Wien. Mit einer Länge von 34 Metern, Platz für 211 Fahrgäste und mit einer Einstiegshöhe von 215 Millimetern wird die für Wien maßgeschneiderte neue Flexity-Bim ab 2018 schrittweise die letzten Hochflur-Straßenbahnen ersetzen. Die Einstiegshöhe ist nur einer von vielen Faktoren, mit dem der Hersteller Bombardier sicher sein möchte, an der weltweiten Spitze zu bleiben.
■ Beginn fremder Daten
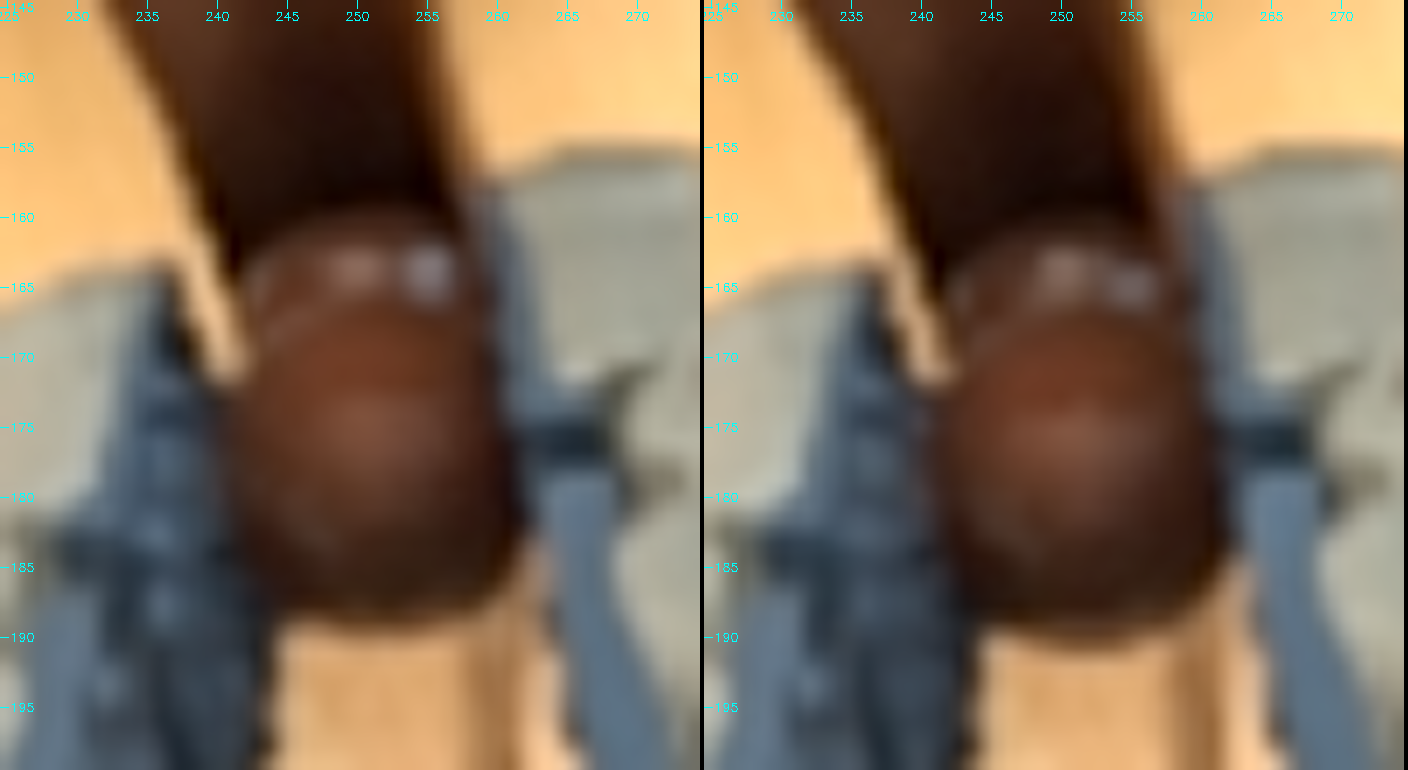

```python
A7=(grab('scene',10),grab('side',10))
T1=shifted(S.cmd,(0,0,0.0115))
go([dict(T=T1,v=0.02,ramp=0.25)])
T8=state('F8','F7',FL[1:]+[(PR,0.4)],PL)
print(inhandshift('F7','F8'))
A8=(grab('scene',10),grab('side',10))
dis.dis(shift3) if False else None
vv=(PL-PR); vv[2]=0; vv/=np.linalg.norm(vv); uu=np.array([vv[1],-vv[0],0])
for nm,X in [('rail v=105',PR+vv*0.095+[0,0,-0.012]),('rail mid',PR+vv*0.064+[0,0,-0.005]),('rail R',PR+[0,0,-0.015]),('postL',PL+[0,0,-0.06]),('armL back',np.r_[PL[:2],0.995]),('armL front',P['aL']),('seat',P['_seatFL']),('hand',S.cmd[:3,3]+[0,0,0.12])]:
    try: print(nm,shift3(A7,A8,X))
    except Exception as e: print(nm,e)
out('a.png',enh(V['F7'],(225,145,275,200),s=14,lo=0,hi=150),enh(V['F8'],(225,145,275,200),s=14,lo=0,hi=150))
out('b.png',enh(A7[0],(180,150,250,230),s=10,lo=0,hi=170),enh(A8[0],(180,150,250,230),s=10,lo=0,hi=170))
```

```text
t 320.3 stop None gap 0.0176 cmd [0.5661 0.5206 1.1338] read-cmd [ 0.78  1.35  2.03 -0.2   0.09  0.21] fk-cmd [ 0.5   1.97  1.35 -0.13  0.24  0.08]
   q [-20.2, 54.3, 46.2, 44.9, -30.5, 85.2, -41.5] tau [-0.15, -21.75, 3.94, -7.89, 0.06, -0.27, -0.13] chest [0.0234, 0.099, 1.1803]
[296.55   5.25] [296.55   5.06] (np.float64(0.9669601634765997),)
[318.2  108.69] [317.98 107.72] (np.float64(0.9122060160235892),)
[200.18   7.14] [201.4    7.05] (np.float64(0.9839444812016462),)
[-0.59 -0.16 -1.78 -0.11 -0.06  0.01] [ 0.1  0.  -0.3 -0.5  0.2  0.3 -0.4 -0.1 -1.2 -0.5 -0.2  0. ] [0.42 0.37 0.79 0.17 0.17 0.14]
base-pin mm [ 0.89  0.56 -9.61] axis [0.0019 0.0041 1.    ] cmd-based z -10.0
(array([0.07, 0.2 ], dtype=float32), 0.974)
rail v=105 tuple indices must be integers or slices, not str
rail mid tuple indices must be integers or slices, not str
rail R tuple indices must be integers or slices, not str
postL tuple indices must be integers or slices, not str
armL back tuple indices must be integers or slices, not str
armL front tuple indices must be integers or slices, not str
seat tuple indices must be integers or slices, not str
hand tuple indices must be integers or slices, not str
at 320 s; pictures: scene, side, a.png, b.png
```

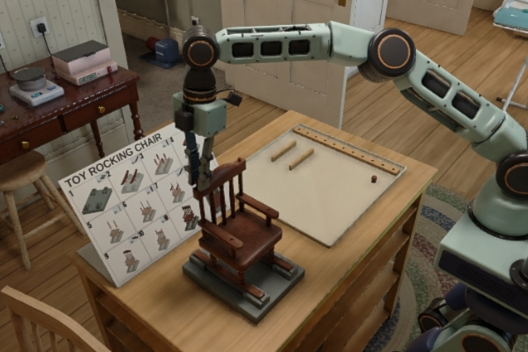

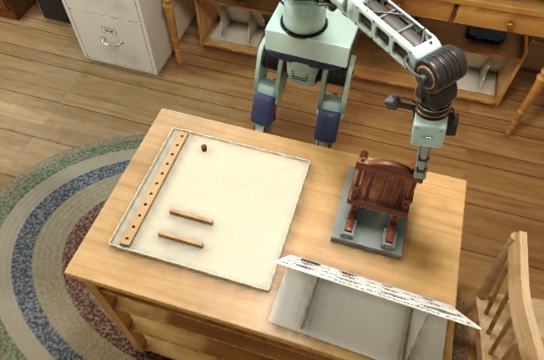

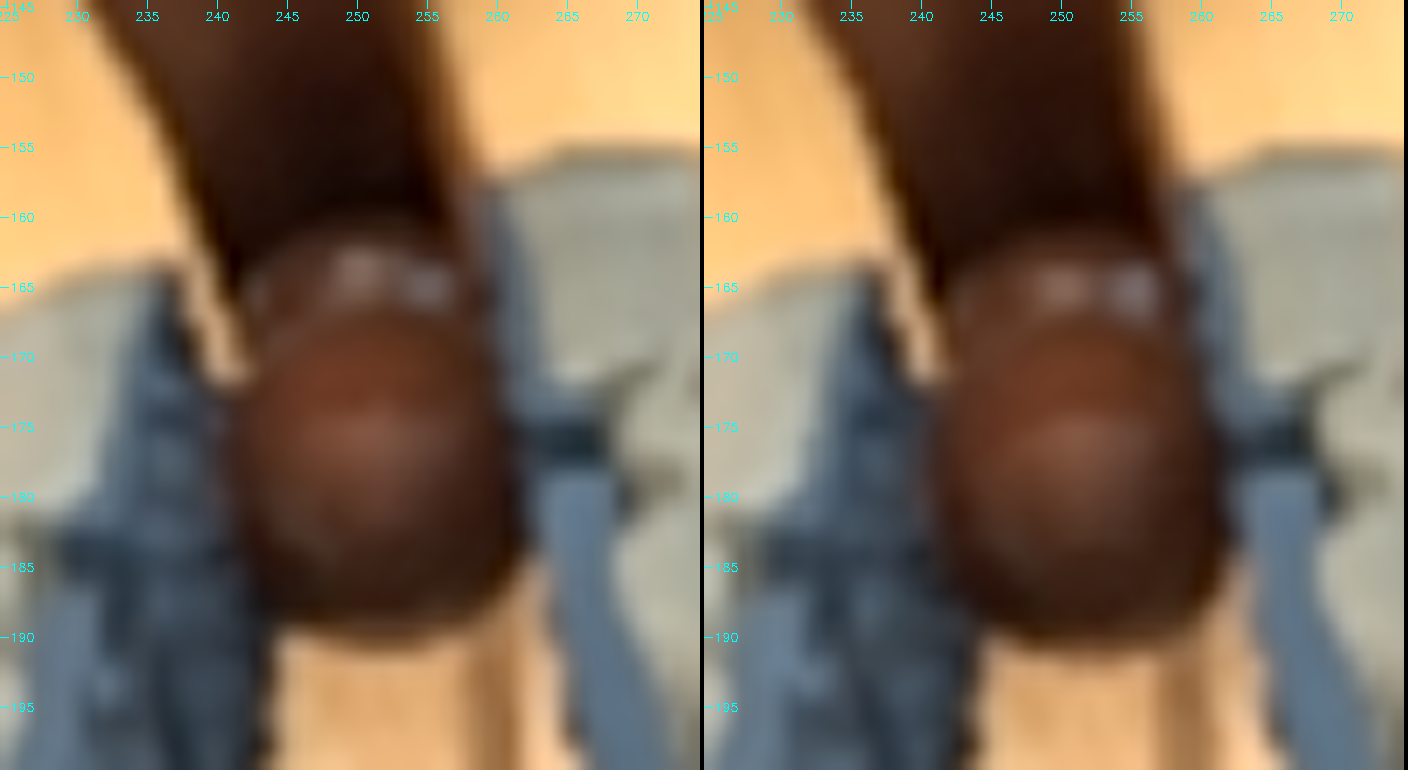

"Die neue Technologie wurde in Wien entwickelt. Mit einer Einstiegshöhe von 215 Millimetern wird Wien auch in Zukunft die weltweit niedrigste Einstiegshöhe bei Straßenbahnen bieten", sagt Christian Diewald, Geschäftsführer von Bombardier Österreich. Wie die neue Straßenbahn aussehen wird, wurde Mittwochvormittag im Bombardier-Werk in Wien-Donaustat unter großem Medienrummel gelüftet. Mit der Präsentation des neuen Designs erfolgte ebenso der Produktionsstart für die neuen Straßenbahnen.


Die Wiener Linien setzen auf Tradition, auf einen Wiedererkennungswert und auf Rot-Weiß. Damit ist das klassische Wiener Bim-Design der im Wiener Straßenbild rar gewordenen alten Straßenbahnen zurück.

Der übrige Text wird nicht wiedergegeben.